Gaddini, an associate professor of sociology at University College London who grew up evangelical herself, interviewed 85 women across the conservative movement and discovered something far more complicated than the caricatures the left trades in. Take Sharon, a Black woman working in Portland, Oregon’s liberal state government office—everyone assumes she’s a Democrat. Wrong. Every Tuesday she teaches faith and politics at her evangelical church. Wednesdays and Sundays she distributes leaflets for conservative events. Weekends, she’s at the state capitol fighting what she sees as the Democratic indoctrinating agenda. She’s not an outlier; she’s one of six distinct categories Gaddini identifies, from“mama bears”weaponizing motherhood for political gain to college activists to the white suburbanites who turned out to be Trump’s decisive margin in 2024.

What makes *Esther’s Army* genuinely revealing isn’t that Gaddini disagrees with her subjects—she clearly does. It’s that she resists easy explanations. Yes, there are contradictions everywhere: these women praise stay-at-home motherhood while prioritizing political careers; they attack public education while enrolling their own kids in private Christian schools. Previous scholars like Andrea Dworkin have argued that right-wing ideology offers women a political outlet for rage, or that activism itself is a bid for male-dominated subculture acceptance. Gaddini acknowledges the logic but ultimately rejects it.“The women I’ve met are not irrational or easily controlled,”she concludes,“nor are they unhappy. They remain enigmatic, perplexing, and paradoxical, yes, but also clear-eyed and competent.”

That competence matters. One source explains why she supports Trump bluntly:“We tried the nice Christian Republicans. We had Mitt Romney. Those candidates don’t win. And so, I think that Republicans realized that we need someone with sharper teeth.”For white suburbanites, the calculus hinges on perceived threats—Muslims in 2016, Black Americans in 2020, Latin American men in 2024. When a Seattle mother gets trapped on a freeway during Black Lives Matter protests, punches fly, and off-duty sheriffs get hired to clear her street, that’s not a minor inconvenience to her. It reads as social collapse, a direct assault on the life she’s earned.

Here’s where it gets genuinely interesting: the women Gaddini studied overwhelmingly reject the“trad wife”influencer aesthetic. Only one of her 85 subjects followed a trad wife online. Instead, they gravitate toward figures like Allie Beth Stuckey, a relatable millennial Texan mom whose Instagram includes messy living rooms and imperfect real life—not airbrushed domesticity.

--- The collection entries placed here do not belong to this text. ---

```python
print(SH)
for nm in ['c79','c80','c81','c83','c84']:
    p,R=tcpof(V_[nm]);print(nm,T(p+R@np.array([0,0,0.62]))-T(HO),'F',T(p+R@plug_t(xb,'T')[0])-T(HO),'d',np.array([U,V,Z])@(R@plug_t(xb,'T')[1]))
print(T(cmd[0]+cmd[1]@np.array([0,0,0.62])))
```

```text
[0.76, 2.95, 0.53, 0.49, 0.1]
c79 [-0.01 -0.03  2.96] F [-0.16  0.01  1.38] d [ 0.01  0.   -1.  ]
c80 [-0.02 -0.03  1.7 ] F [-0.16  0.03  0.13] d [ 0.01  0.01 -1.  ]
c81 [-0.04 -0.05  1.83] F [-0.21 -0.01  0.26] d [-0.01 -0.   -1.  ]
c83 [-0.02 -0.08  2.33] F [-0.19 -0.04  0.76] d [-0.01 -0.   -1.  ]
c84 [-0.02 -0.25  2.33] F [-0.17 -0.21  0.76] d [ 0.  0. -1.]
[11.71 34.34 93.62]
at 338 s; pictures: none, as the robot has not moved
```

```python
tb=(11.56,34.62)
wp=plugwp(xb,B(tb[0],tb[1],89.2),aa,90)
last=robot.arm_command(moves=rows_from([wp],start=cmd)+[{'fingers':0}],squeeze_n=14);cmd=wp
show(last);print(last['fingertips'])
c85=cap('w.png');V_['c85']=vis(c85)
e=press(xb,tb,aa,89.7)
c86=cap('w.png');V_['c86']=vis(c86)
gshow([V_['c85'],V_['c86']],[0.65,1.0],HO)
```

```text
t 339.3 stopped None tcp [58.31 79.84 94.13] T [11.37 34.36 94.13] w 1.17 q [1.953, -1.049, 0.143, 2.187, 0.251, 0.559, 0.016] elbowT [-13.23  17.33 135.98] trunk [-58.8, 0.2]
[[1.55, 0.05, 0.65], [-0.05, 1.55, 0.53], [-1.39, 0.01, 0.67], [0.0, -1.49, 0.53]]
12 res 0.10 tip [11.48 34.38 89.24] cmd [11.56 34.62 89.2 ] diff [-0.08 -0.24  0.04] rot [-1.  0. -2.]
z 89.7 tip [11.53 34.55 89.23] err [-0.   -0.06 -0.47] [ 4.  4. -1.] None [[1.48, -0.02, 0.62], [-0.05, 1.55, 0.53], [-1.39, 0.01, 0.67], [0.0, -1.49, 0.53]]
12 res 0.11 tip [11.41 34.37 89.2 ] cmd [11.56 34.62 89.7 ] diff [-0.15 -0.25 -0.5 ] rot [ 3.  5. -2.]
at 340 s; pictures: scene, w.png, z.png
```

They want authenticity, not performance. They want leaders who acknowledge flaws. This suggests the conservative female activism pipeline runs on something more sophisticated than nostalgia for traditional roles. These women are building actual power.

Yet Gaddini herself—having abandoned the evangelical worldview she once held—never explains her own conversion. That’s the book’s most glaring gap. It’s easy to theorize about why people we disagree with believe what they do. It’s infinitely harder to sketch a path out of that worldview, which means neither Gaddini nor her readers have much guidance on how to actually bridge the divide, rather than simply deepen it. The challenge isn’t understanding these women anymore. It’s figuring out what comes next.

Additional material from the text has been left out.